BRD 2019 Regie: Bettina Böhler 130 Min. FSK ab 12
Im Oktober 2020 wäre der Ausnahme-Regisseur und Performer Christoph Schlingensief 60 geworden, am 21. August jährt sich sein Todestag zum 10. Male. Doch mehr als ein etwas konstruiertes Jubiläum ist eine einfache Tatsache Anlass und Erkenntnis der tollen und prallen Biografie von Bettina Böhler – Schlingensief fehlt!

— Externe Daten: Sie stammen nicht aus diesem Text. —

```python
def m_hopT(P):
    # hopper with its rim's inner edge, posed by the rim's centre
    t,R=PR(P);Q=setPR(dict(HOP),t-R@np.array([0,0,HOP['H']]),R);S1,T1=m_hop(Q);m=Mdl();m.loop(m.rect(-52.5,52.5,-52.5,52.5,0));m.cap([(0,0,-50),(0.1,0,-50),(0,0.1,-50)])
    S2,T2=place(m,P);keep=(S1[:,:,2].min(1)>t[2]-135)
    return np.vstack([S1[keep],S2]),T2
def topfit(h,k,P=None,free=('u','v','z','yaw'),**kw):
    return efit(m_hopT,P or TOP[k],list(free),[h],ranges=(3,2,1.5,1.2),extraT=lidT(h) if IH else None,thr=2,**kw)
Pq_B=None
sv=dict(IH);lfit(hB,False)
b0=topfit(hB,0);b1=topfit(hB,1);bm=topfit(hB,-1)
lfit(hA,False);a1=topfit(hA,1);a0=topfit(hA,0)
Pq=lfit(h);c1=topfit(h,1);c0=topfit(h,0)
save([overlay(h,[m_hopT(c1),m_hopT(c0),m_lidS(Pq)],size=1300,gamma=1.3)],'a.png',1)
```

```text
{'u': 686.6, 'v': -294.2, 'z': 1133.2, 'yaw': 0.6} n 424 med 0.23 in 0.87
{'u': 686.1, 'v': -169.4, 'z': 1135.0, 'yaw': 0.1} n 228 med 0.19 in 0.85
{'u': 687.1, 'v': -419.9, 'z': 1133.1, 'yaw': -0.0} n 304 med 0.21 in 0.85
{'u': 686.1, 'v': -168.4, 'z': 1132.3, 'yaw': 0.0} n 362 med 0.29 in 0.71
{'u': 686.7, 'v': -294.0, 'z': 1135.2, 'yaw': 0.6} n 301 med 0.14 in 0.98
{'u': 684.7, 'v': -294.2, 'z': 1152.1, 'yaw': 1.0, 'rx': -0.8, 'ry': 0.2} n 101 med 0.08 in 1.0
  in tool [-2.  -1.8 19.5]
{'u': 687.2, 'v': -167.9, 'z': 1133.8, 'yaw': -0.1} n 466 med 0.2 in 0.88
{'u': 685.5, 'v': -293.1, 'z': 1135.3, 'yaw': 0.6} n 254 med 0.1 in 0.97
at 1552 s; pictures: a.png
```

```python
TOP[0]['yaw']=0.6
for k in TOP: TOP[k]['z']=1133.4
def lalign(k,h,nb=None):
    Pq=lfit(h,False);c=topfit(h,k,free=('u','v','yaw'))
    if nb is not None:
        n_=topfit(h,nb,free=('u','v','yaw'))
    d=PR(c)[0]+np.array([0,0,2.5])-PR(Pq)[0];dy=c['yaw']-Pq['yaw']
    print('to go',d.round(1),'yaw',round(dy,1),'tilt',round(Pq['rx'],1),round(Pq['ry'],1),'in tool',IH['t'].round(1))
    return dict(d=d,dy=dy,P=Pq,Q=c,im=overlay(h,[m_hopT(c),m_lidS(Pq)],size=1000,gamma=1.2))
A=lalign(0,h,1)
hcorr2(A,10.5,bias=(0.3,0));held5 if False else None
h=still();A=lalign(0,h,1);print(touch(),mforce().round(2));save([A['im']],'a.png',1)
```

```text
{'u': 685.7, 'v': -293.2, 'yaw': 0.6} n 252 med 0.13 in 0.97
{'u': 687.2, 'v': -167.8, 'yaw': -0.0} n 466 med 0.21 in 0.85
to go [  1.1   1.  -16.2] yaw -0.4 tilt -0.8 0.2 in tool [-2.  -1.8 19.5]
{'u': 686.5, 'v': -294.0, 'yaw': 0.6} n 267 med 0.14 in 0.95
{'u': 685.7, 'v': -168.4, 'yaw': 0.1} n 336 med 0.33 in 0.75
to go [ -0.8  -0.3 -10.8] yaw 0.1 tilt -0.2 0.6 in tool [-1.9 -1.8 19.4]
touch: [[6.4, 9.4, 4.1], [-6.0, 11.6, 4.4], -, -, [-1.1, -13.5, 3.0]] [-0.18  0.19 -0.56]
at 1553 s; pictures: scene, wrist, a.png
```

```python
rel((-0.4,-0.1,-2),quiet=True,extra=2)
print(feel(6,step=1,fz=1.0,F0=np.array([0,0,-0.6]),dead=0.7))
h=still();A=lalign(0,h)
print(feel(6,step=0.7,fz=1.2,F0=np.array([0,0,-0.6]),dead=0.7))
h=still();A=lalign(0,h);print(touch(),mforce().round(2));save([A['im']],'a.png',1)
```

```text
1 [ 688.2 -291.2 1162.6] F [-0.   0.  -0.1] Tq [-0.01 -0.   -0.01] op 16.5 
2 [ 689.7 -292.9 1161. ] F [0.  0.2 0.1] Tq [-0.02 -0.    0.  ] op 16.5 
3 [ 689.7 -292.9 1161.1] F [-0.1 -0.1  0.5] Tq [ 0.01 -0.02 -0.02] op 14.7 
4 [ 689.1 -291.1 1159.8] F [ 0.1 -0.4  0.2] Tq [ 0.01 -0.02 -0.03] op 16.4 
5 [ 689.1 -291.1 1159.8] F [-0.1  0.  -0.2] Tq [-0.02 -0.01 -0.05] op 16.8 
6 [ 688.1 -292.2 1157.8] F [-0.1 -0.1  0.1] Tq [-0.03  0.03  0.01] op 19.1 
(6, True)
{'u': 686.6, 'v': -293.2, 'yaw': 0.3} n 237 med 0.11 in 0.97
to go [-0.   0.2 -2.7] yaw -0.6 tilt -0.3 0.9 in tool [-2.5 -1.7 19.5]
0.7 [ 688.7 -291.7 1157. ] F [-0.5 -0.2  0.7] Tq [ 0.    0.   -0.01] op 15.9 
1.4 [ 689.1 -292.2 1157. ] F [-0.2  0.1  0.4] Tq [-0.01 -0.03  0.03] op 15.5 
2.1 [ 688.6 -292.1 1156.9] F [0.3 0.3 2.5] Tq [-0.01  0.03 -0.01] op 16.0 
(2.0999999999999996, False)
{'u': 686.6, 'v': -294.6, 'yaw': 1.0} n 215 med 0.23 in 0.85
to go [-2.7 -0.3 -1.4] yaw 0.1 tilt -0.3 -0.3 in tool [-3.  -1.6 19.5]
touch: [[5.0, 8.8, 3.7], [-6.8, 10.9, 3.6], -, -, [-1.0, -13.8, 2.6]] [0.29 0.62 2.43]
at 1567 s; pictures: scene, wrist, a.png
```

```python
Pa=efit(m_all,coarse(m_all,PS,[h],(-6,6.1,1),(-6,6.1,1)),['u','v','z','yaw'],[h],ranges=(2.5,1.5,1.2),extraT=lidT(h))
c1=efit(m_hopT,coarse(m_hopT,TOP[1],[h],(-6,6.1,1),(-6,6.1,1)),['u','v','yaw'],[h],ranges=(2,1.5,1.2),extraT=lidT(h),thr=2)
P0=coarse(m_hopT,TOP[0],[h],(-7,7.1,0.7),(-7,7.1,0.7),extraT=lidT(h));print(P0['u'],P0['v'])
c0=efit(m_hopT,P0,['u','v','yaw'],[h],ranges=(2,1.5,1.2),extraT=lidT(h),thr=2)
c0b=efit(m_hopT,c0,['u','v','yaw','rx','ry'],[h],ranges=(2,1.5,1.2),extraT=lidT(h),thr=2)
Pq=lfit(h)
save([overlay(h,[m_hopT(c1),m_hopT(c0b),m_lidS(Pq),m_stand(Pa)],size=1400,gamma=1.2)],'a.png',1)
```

Nach der Ablehnung durch die Film- und Fernsehhochschule München startete der Oberhausener Regisseur Christoph Schlingensief (geb. 1960) richtig durch, drehte früh mit Tilda Swinton und Udo Kier, sorgte für Provokationen auf allen Festivals und wechselte irgendwann zum Theater. Die Volksbühne wurde seine Heimat, Aufsehenerregendes inszenierte er überall. Die Containeraktion „Bitte liebt Österreich" (2000) ließ den rechten Mob Flüchtlinge „rauswählen". Sein „Parsifal" auf Wagners Hügel war ein großes Missverständnis, aber ließ sich auf der Volksbühne wieder direkt als „Kunst und Gemüse" mit Seitenhieben auf Katharina Wagner verwursten. „Das deutsche Kettensägenmassaker" machte im Film das Ost-West-Verhältnis zur blutigen Angelegenheit. Bei der „documenta" 1997 wurde er für den Slogan „Tötet Helmut Kohl!" festgenommen. „Eine Kirche der Angst vor dem Fremden in mir" reflektierte sehr bewegend seine Krebserkrankung. Und am Ende entsteht seit 2009 in der Nähe der burkinischen Hauptstadt Ouagadougou Schlingensiefs Vision eines Operndorfs in Afrika (siehe Sibylle Dahrendorfs Dokumentation „Knistern der Zeit"). „Sein" Deutscher Pavillon in Venedig wurde posthum mit einem Goldenen Löwen ausgezeichnet.
Es fällt schwer zusammenzufassen, wie Christoph Schlingensief über Jahrzehnte unermüdlich den kulturellen und politischen Diskurs in Deutschland angefacht und aufgewühlt hat. Der Filmeditorin Bettina Böhler („Die innere Sicherheit", „Hannah Arendt"), die auch mit Schlingensief gearbeitet hat, gelingt dies jedoch in ihrer reichen Dokumentation „Schlingensief - In das Schweigen hineinschreien" hervorragend. Sie arbeitet nur mit Originalmaterialien, kein nachträglicher Kommentar, keine huldvollen Würdigungen. Aber genau das, die Bilder zahlloser Aktionen, Filme und Inszenierungen, Schlingensiefs eigene Gedanken, Anweisungen, Ideen und Zweifel machen die Kreativität dieses Querdenkers sicht- und spürbar. Kreativität und Aktionismus, der selbst bei Abneigung vieler Formen immer wieder exakt in Wunden deutscher Befindlichkeiten traf. So ist es kein Wunder, dass viele Interviews von Alexander Kluge in dieser eindrucksvollen Dokumentation auftauchen. Die Familienfilme, die der Apotheker-Sohn schon mit acht Jahren aufnahm und später immer wieder verwendete, runden diese unbedingt sehenswerte, faszinierende, belustigende, berührende und nachdenkenswerte Biografie ab.